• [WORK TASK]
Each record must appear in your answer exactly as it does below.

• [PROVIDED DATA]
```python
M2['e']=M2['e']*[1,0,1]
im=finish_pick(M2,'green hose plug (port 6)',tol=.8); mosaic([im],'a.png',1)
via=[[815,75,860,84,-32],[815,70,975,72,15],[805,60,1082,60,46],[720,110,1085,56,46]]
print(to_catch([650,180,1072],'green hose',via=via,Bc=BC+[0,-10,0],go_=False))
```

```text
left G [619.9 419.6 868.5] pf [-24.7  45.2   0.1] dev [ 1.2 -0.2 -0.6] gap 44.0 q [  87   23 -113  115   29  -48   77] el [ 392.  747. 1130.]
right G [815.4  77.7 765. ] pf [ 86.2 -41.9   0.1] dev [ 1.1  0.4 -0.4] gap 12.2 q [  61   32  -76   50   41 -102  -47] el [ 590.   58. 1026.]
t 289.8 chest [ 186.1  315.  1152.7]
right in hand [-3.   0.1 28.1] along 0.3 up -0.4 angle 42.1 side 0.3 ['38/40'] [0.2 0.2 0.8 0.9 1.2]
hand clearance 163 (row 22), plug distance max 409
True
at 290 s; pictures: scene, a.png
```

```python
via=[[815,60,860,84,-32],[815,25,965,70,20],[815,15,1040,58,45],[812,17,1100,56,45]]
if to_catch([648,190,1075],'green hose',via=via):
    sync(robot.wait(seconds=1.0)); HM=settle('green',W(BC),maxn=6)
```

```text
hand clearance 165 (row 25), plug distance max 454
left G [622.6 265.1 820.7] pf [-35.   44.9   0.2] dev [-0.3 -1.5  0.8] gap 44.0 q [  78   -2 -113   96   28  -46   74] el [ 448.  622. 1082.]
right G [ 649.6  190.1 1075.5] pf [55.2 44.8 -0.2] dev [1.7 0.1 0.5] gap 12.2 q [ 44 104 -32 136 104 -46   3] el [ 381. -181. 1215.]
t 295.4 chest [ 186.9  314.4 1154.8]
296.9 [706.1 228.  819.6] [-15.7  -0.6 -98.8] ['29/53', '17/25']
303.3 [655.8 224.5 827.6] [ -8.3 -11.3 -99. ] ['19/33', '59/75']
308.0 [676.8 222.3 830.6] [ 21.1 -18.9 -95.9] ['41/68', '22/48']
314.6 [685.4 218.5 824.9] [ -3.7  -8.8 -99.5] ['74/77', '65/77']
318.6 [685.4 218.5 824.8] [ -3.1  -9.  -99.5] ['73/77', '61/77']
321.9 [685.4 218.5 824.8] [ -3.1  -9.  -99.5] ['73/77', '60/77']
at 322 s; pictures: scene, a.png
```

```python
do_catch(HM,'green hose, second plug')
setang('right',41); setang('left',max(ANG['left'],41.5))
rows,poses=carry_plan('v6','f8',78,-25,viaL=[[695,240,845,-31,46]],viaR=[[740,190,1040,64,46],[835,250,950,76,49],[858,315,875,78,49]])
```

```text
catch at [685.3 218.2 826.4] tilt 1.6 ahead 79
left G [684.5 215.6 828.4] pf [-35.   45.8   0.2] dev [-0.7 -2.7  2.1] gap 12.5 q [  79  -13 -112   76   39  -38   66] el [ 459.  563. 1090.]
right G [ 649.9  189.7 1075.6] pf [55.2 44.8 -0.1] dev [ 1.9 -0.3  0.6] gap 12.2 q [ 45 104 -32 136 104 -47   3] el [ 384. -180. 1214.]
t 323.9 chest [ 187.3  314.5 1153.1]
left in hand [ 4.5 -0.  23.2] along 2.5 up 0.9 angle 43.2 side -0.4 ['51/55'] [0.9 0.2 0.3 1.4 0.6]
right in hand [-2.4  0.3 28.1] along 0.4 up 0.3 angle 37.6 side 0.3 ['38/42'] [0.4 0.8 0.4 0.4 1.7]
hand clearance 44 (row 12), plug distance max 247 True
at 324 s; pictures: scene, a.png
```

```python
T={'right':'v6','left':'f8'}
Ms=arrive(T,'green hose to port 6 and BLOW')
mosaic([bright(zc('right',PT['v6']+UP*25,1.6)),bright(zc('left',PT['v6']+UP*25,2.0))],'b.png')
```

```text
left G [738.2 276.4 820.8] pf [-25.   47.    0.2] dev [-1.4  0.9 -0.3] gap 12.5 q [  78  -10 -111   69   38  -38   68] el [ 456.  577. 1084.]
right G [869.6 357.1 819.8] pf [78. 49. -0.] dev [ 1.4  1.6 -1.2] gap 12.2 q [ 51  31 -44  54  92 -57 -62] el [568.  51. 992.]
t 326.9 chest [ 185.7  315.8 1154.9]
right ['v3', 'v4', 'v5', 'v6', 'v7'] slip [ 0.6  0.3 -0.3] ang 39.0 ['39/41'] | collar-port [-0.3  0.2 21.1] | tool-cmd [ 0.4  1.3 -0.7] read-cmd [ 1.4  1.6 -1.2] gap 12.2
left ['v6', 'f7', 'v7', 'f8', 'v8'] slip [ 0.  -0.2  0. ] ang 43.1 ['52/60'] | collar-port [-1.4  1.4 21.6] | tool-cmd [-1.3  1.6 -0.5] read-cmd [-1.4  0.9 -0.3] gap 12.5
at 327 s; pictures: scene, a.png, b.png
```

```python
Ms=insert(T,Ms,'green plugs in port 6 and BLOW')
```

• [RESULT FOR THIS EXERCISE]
```python
M2['e']=M2['e']*[1,0,1]
im=finish_pick(M2,'green hose plug (port 6)',tol=.8); mosaic([im],'a.png',1)
via=[[815,75,860,84,-32],[815,70,975,72,15],[805,60,1082,60,46],[720,110,1085,56,46]]
print(to_catch([650,180,1072],'green hose',via=via,Bc=BC+[0,-10,0],go_=False))
```

```text
left G [619.9 419.6 868.5] pf [-24.7  45.2   0.1] dev [ 1.2 -0.2 -0.6] gap 44.0 q [  87   23 -113  115   29  -48   77] el [ 392.  747. 1130.]
right G [815.4  77.7 765. ] pf [ 86.2 -41.9   0.1] dev [ 1.1  0.4 -0.4] gap 12.2 q [  61   32  -76   50   41 -102  -47] el [ 590.   58. 1026.]
t 289.8 chest [ 186.1  315.  1152.7]
right in hand [-3.   0.1 28.1] along 0.3 up -0.4 angle 42.1 side 0.3 ['38/40'] [0.2 0.2 0.8 0.9 1.2]
hand clearance 163 (row 22), plug distance max 409
True
at 290 s; pictures: scene, a.png
```

```python
via=[[815,60,860,84,-32],[815,25,965,70,20],[815,15,1040,58,45],[812,17,1100,56,45]]
if to_catch([648,190,1075],'green hose',via=via):
    sync(robot.wait(seconds=1.0)); HM=settle('green',W(BC),maxn=6)
```

```text
hand clearance 165 (row 25), plug distance max 454
left G [622.6 265.1 820.7] pf [-35.   44.9   0.2] dev [-0.3 -1.5  0.8] gap 44.0 q [  78   -2 -113   96   28  -46   74] el [ 448.  622. 1082.]
right G [ 649.6  190.1 1075.5] pf [55.2 44.8 -0.2] dev [1.7 0.1 0.5] gap 12.2 q [ 44 104 -32 136 104 -46   3] el [ 381. -181. 1215.]
t 295.4 chest [ 186.9  314.4 1154.8]
296.9 [706.1 228.  819.6] [-15.7  -0.6 -98.8] ['29/53', '17/25']
303.3 [655.8 224.5 827.6] [ -8.3 -11.3 -99. ] ['19/33', '59/75']
308.0 [676.8 222.3 830.6] [ 21.1 -18.9 -95.9] ['41/68', '22/48']
314.6 [685.4 218.5 824.9] [ -3.7  -8.8 -99.5] ['74/77', '65/77']
318.6 [685.4 218.5 824.8] [ -3.1  -9.  -99.5] ['73/77', '61/77']
321.9 [685.4 218.5 824.8] [ -3.1  -9.  -99.5] ['73/77', '60/77']
at 322 s; pictures: scene, a.png
```

```python
do_catch(HM,'green hose, second plug')
setang('right',41); setang('left',max(ANG['left'],41.5))
rows,poses=carry_plan('v6','f8',78,-25,viaL=[[695,240,845,-31,46]],viaR=[[740,190,1040,64,46],[835,250,950,76,49],[858,315,875,78,49]])
```

```text
catch at [685.3 218.2 826.4] tilt 1.6 ahead 79
left G [684.5 215.6 828.4] pf [-35.   45.8   0.2] dev [-0.7 -2.7  2.1] gap 12.5 q [  79  -13 -112   76   39  -38   66] el [ 459.  563. 1090.]
right G [ 649.9  189.7 1075.6] pf [55.2 44.8 -0.1] dev [ 1.9 -0.3  0.6] gap 12.2 q [ 45 104 -32 136 104 -47   3] el [ 384. -180. 1214.]
t 323.9 chest [ 187.3  314.5 1153.1]
left in hand [ 4.5 -0.  23.2] along 2.5 up 0.9 angle 43.2 side -0.4 ['51/55'] [0.9 0.2 0.3 1.4 0.6]
right in hand [-2.4  0.3 28.1] along 0.4 up 0.3 angle 37.6 side 0.3 ['38/42'] [0.4 0.8 0.4 0.4 1.7]
hand clearance 44 (row 12), plug distance max 247 True
at 324 s; pictures: scene, a.png
```

```python
T={'right':'v6','left':'f8'}
Ms=arrive(T,'green hose to port 6 and BLOW')
mosaic([bright(zc('right',PT['v6']+UP*25,1.6)),bright(zc('left',PT['v6']+UP*25,2.0))],'b.png')
```

```text
left G [738.2 276.4 820.8] pf [-25.   47.    0.2] dev [-1.4  0.9 -0.3] gap 12.5 q [  78  -10 -111   69   38  -38   68] el [ 456.  577. 1084.]
right G [869.6 357.1 819.8] pf [78. 49. -0.] dev [ 1.4  1.6 -1.2] gap 12.2 q [ 51  31 -44  54  92 -57 -62] el [568.  51. 992.]
t 326.9 chest [ 185.7  315.8 1154.9]
right ['v3', 'v4', 'v5', 'v6', 'v7'] slip [ 0.6  0.3 -0.3] ang 39.0 ['39/41'] | collar-port [-0.3  0.2 21.1] | tool-cmd [ 0.4  1.3 -0.7] read-cmd [ 1.4  1.6 -1.2] gap 12.2
left ['v6', 'f7', 'v7', 'f8', 'v8'] slip [ 0.  -0.2  0. ] ang 43.1 ['52/60'] | collar-port [-1.4  1.4 21.6] | tool-cmd [-1.3  1.6 -0.5] read-cmd [-1.4  0.9 -0.3] gap 12.5
at 327 s; pictures: scene, a.png, b.png
```

```python
Ms=insert(T,Ms,'green plugs in port 6 and BLOW')
```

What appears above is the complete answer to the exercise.